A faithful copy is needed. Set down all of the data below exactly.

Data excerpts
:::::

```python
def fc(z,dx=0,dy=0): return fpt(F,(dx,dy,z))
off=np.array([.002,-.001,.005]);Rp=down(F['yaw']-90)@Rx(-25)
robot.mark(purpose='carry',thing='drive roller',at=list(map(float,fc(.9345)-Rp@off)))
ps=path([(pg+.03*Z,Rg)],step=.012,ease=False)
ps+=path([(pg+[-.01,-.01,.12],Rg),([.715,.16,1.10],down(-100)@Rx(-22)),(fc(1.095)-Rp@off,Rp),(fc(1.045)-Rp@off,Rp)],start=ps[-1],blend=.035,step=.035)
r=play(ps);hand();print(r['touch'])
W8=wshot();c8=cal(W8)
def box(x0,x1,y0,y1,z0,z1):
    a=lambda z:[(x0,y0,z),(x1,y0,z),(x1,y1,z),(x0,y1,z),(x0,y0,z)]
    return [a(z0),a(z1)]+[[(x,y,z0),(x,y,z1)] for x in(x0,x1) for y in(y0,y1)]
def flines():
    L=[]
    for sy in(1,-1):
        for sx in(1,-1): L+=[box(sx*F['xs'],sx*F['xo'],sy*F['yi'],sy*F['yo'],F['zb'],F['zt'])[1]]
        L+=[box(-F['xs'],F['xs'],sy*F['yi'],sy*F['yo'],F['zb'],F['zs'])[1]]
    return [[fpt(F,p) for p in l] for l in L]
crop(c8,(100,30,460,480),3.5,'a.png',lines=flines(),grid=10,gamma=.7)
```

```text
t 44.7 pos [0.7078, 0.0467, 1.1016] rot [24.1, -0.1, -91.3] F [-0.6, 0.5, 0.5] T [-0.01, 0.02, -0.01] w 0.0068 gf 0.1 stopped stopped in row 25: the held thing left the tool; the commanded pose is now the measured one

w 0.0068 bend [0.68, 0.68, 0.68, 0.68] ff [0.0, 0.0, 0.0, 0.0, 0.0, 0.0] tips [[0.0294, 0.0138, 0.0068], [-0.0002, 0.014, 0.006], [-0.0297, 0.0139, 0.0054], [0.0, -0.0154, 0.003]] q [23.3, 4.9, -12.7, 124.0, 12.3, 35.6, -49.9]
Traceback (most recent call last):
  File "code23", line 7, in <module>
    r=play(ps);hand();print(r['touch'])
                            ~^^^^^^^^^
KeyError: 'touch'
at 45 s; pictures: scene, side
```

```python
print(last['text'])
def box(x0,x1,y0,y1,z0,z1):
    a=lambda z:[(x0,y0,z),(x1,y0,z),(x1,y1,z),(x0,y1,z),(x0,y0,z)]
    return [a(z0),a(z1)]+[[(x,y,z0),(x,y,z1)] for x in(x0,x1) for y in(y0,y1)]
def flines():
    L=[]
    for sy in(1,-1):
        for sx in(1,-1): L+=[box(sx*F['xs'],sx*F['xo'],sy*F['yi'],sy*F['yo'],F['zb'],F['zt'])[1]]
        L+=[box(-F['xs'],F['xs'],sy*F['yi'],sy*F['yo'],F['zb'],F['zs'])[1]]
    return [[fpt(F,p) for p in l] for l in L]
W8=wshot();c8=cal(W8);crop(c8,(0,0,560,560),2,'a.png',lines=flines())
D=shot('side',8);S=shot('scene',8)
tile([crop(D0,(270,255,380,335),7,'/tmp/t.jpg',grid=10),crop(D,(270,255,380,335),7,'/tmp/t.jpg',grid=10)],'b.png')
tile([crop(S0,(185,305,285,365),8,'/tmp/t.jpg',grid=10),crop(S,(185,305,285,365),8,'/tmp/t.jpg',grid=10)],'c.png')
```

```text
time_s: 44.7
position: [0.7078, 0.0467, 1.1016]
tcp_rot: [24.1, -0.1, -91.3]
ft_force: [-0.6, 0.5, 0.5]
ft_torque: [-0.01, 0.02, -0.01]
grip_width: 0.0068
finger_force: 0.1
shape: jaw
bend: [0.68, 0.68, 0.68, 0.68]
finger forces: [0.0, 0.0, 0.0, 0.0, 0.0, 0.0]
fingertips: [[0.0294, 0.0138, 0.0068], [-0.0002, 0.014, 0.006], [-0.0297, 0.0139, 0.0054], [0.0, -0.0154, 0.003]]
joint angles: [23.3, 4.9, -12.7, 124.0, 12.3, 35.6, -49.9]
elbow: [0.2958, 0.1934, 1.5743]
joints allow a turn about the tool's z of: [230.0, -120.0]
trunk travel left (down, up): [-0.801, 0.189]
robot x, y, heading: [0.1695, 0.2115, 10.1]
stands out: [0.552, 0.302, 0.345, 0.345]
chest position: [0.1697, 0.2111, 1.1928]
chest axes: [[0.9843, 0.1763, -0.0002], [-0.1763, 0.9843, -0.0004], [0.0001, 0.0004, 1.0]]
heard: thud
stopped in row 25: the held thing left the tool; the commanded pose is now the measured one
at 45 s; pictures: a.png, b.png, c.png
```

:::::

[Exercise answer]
```python
def fc(z,dx=0,dy=0): return fpt(F,(dx,dy,z))
off=np.array([.002,-.001,.005]);Rp=down(F['yaw']-90)@Rx(-25)
robot.mark(purpose='carry',thing='drive roller',at=list(map(float,fc(.9345)-Rp@off)))
ps=path([(pg+.03*Z,Rg)],step=.012,ease=False)
ps+=path([(pg+[-.01,-.01,.12],Rg),([.715,.16,1.10],down(-100)@Rx(-22)),(fc(1.095)-Rp@off,Rp),(fc(1.045)-Rp@off,Rp)],start=ps[-1],blend=.035,step=.035)
r=play(ps);hand();print(r['touch'])
W8=wshot();c8=cal(W8)
def box(x0,x1,y0,y1,z0,z1):
    a=lambda z:[(x0,y0,z),(x1,y0,z),(x1,y1,z),(x0,y1,z),(x0,y0,z)]
    return [a(z0),a(z1)]+[[(x,y,z0),(x,y,z1)] for x in(x0,x1) for y in(y0,y1)]
def flines():
    L=[]
    for sy in(1,-1):
        for sx in(1,-1): L+=[box(sx*F['xs'],sx*F['xo'],sy*F['yi'],sy*F['yo'],F['zb'],F['zt'])[1]]
        L+=[box(-F['xs'],F['xs'],sy*F['yi'],sy*F['yo'],F['zb'],F['zs'])[1]]
    return [[fpt(F,p) for p in l] for l in L]
crop(c8,(100,30,460,480),3.5,'a.png',lines=flines(),grid=10,gamma=.7)
```

```text
t 44.7 pos [0.7078, 0.0467, 1.1016] rot [24.1, -0.1, -91.3] F [-0.6, 0.5, 0.5] T [-0.01, 0.02, -0.01] w 0.0068 gf 0.1 stopped stopped in row 25: the held thing left the tool; the commanded pose is now the measured one

w 0.0068 bend [0.68, 0.68, 0.68, 0.68] ff [0.0, 0.0, 0.0, 0.0, 0.0, 0.0] tips [[0.0294, 0.0138, 0.0068], [-0.0002, 0.014, 0.006], [-0.0297, 0.0139, 0.0054], [0.0, -0.0154, 0.003]] q [23.3, 4.9, -12.7, 124.0, 12.3, 35.6, -49.9]
Traceback (most recent call last):
  File "code23", line 7, in <module>
    r=play(ps);hand();print(r['touch'])
                            ~^^^^^^^^^
KeyError: 'touch'
at 45 s; pictures: scene, side
```

```python
print(last['text'])
def box(x0,x1,y0,y1,z0,z1):
    a=lambda z:[(x0,y0,z),(x1,y0,z),(x1,y1,z),(x0,y1,z),(x0,y0,z)]
    return [a(z0),a(z1)]+[[(x,y,z0),(x,y,z1)] for x in(x0,x1) for y in(y0,y1)]
def flines():
    L=[]
    for sy in(1,-1):
        for sx in(1,-1): L+=[box(sx*F['xs'],sx*F['xo'],sy*F['yi'],sy*F['yo'],F['zb'],F['zt'])[1]]
        L+=[box(-F['xs'],F['xs'],sy*F['yi'],sy*F['yo'],F['zb'],F['zs'])[1]]
    return [[fpt(F,p) for p in l] for l in L]
W8=wshot();c8=cal(W8);crop(c8,(0,0,560,560),2,'a.png',lines=flines())
D=shot('side',8);S=shot('scene',8)
tile([crop(D0,(270,255,380,335),7,'/tmp/t.jpg',grid=10),crop(D,(270,255,380,335),7,'/tmp/t.jpg',grid=10)],'b.png')
tile([crop(S0,(185,305,285,365),8,'/tmp/t.jpg',grid=10),crop(S,(185,305,285,365),8,'/tmp/t.jpg',grid=10)],'c.png')
```

```text
time_s: 44.7
position: [0.7078, 0.0467, 1.1016]
tcp_rot: [24.1, -0.1, -91.3]
ft_force: [-0.6, 0.5, 0.5]
ft_torque: [-0.01, 0.02, -0.01]
grip_width: 0.0068
finger_force: 0.1
shape: jaw
bend: [0.68, 0.68, 0.68, 0.68]
finger forces: [0.0, 0.0, 0.0, 0.0, 0.0, 0.0]
fingertips: [[0.0294, 0.0138, 0.0068], [-0.0002, 0.014, 0.006], [-0.0297, 0.0139, 0.0054], [0.0, -0.0154, 0.003]]
joint angles: [23.3, 4.9, -12.7, 124.0, 12.3, 35.6, -49.9]
elbow: [0.2958, 0.1934, 1.5743]
joints allow a turn about the tool's z of: [230.0, -120.0]
trunk travel left (down, up): [-0.801, 0.189]
robot x, y, heading: [0.1695, 0.2115, 10.1]
stands out: [0.552, 0.302, 0.345, 0.345]
chest position: [0.1697, 0.2111, 1.1928]
chest axes: [[0.9843, 0.1763, -0.0002], [-0.1763, 0.9843, -0.0004], [0.0001, 0.0004, 1.0]]
heard: thud
stopped in row 25: the held thing left the tool; the commanded pose is now the measured one
at 45 s; pictures: a.png, b.png, c.png
```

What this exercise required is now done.